New judgment on disclosure of inside information
The Market Misconduct Tribunal (“MMT”) has found that CMBC Capital Holdings Limited and 6 former (executive and independent non-executive) directors failed to disclose inside information as soon as reasonably practicable, under the Securities and Futures Ordinance (“SFO”). (SFC press release)
A 15-month disqualification order was imposed on the company’s former CEO and company secretary, plus a fine of $1.2m. Its former chairman was fined $900k.They admitted that their negligent conduct had resulted in the company’s breach of disclosure obligations.
It is a “profit alert” case. The company and the defendant directors admitted that they became aware of significant improvement in financial performance (for the 5 months ended 31 August 2014) around 13 October 2014 via internal management accounts. However, a “profit alert” was only announced on 7 November 2014 in relation to its interim results.
(For further details: our Dec 18 legal update)
Also in this issue
(i) SFC’s latest Enforcement Reporter highlights market manipulation by way of stock investment scams via social media. In these “ramp and dump scams”, fraudsters use different means to “ramp” up the share price of a listed company and then “dump” the shares to other investors at an artificially high price. They account for 20% of market manipulation cases currently investigated by SFC.
Fraudsters typically pick listed companies that are easier to manipulate (e.g. small market capitalisation, low market liquidity and high shareholding concentration).
The report gives examples of how fraudsters gain trust of investors via social media (e.g. posing as “investment teachers”) etc.
Relevant provisions under the SFO regulating market misconduct include “false trading”, “stock market manipulation”, “disclosure of false or misleading information inducing transactions”.
(ii) SFC’s latest Takeovers Bulletin sets out a reminder on “exclusivity agreements” in the context of takeovers.

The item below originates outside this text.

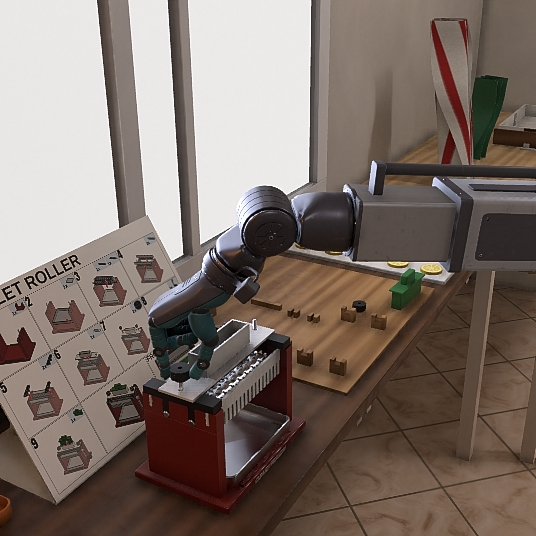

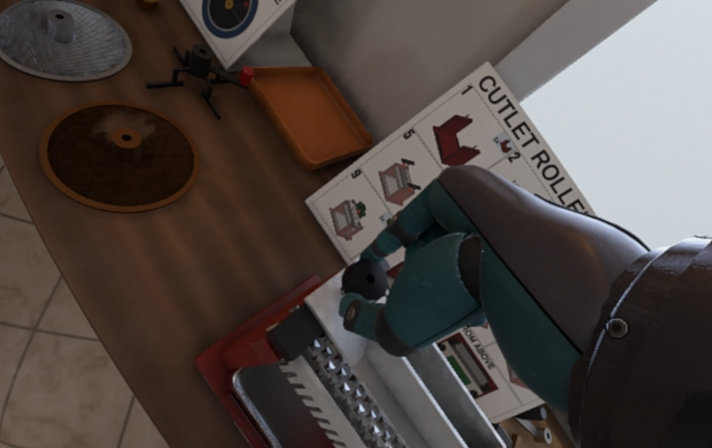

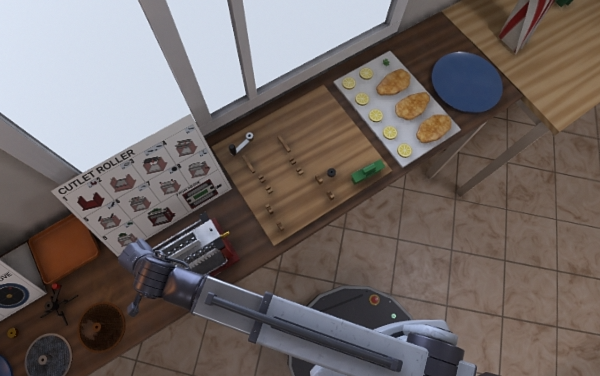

During negotiations which may lead to a general offer, the potential offeror may request the potential vendors/ existing controlling shareholders of an offeree company to enter into an “exclusivity agreement”. i.e. restricting, for a stated period of time, their ability to discuss with other potential offerors. Such arrangements are generally acceptable, subject to implications under the Takeovers Code (e.g. special deal concerns under Rule 25).
On the other hand, it is normally not acceptable for an offeree company itself to enter into such exclusivity agreements. Its board of directors must not do anything that may prohibit them from carrying out their fiduciary duties. i.e. advise the shareholders of all possible bids (General Principles 8 and 9 of the Takeovers Code).
(iii) HKEX published conclusions on its consultation on Corporate Weighted Voting Rights (“Corporate WVR”).
In light of diverse views and expectations as to how the proposed regime would operate in practice, HKEX decided to give the market more time. In the meanwhile, new grandfathering arrangements will be introduced to enable (subject to conditions) qualifying Greater China issuers controlled by Corporate WVR beneficiaries to seek secondary listings in Hong Kong.
(iv) HKEX published an e-learning on Notifiable Transaction Rules.